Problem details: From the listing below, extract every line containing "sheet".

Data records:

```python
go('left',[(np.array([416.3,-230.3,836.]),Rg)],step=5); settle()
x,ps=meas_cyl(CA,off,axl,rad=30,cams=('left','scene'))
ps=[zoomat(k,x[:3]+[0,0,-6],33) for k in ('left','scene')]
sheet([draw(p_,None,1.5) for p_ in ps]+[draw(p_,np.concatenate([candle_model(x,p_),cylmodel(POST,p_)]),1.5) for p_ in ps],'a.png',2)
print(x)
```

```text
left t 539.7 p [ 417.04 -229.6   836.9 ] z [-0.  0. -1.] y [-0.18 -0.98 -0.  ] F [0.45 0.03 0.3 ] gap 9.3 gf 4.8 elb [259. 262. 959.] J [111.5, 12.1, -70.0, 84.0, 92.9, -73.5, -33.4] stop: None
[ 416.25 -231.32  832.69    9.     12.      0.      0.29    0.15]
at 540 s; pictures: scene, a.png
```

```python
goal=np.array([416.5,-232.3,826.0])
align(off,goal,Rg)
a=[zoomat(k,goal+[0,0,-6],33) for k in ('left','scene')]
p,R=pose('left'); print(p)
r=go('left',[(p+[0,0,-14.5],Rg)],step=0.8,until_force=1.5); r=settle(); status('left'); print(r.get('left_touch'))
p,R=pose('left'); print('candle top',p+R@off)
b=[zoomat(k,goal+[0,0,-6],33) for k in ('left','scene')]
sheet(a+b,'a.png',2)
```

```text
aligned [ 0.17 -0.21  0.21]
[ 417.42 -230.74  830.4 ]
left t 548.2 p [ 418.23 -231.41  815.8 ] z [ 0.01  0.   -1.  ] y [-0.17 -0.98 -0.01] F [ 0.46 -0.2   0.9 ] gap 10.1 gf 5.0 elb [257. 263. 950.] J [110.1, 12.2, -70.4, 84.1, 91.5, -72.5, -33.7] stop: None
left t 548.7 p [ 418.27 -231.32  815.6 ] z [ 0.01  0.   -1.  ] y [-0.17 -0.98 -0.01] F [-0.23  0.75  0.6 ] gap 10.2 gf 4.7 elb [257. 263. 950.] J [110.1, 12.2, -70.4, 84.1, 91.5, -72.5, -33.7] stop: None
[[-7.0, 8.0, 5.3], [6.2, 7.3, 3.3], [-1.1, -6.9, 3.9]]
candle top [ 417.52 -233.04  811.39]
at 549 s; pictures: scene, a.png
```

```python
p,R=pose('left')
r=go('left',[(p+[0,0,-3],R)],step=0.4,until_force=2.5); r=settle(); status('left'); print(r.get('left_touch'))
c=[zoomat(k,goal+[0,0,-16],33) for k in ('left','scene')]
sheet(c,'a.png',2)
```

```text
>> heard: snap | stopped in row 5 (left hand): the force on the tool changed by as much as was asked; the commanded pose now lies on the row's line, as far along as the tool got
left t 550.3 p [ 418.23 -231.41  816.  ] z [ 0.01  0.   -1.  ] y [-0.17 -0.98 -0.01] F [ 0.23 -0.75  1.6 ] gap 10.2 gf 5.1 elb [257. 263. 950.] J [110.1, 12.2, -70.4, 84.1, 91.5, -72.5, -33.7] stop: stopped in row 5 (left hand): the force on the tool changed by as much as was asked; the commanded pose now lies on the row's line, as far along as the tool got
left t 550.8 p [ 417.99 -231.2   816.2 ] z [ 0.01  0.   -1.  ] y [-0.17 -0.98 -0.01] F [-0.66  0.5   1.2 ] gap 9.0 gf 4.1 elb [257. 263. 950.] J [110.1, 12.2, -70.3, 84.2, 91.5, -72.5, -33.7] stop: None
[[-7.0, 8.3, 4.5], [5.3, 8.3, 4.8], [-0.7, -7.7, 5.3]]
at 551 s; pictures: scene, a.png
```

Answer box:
sheet([draw(p_,None,1.5) for p_ in ps]+[draw(p_,np.concatenate([candle_model(x,p_),cylmodel(POST,p_)]),1.5) for p_ in ps],'a.png',2)
sheet(a+b,'a.png',2)
sheet(c,'a.png',2)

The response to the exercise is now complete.